This ‘no-need-to-knead bread’ was adapted from a 1940s recipe by healthy-eating evangelist Doris Grant, who believed white flour – and its lack of nutrients – was the enemy. Making bread one day, Doris forgot to knead it. On tasting the loaf, she discovered it had a fair taste and decided never again to bother kneading her bread. The resulting loaf is heavy, but quicker to make than other types of bread.
Dust a medium baking tray well with flour.
Sift the flours and salt into a large bowl. Reserve a tablespoon of the grain – the brown bits that are too big to fit through the sieve. Stir the rest through the flour mixture. Stir in the yeast, then make a big hole in the centre and pour in the honey and most of the water. Mix well to form a smooth dough, working it gently with your hands if necessary. If the dough feels a bit stiff, add more of the water.
Shape the mixture into a ball and place on the prepared baking tray. Make sure the top is smooth and wrinkle-free. Cover the dough loosely with oiled clingfilm, making sure it is airtight, and leave to rise in a warm place for a good hour, or until it has almost doubled in size.
Preheat the oven to 200C/400F/Gas 6. Remove the clingfilm from the dough and make a few slashes in the top with a sharp knife – I use a sharp, serrated knife and saw gently.
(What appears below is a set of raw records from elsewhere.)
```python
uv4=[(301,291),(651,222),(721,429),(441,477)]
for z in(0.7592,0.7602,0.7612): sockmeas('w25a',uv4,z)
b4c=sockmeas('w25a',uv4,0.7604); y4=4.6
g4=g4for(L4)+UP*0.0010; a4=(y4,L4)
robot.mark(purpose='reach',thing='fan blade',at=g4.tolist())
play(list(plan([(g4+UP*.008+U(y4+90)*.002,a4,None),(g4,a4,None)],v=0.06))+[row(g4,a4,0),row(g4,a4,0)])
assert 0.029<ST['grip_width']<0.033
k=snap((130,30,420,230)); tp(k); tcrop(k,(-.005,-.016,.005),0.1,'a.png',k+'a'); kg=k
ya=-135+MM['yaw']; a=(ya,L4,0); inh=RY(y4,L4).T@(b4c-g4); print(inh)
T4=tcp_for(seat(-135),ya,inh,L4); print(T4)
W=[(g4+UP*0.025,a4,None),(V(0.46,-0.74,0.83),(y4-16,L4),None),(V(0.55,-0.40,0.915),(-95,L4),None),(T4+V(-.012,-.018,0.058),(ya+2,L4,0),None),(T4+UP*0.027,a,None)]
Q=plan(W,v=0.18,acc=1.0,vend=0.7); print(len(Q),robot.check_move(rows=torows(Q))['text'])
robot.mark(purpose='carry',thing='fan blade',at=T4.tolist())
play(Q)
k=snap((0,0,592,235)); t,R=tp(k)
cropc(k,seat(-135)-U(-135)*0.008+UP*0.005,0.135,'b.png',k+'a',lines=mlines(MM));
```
Brush the loaf with milk, sprinkle with the reserved grain and then place in the oven.
Put about 10 ice cubes into the bottom of the oven – they will produce steam, which keeps the crust from hardening too quickly. (A quickly hardened crust prevents the bread from rising well.) Bake the bread for 30–40 minutes, or until it has risen, sounds hollow when tapped underneath and comes easily off the baking tray. Remove from the oven and leave to cool on the tray.
Serve fresh from the oven with loads of butter. These loaves do not keep well. However, if the whole lot does not disappear in one sitting, slice up the remainder and put it in the freezer to eat as toast.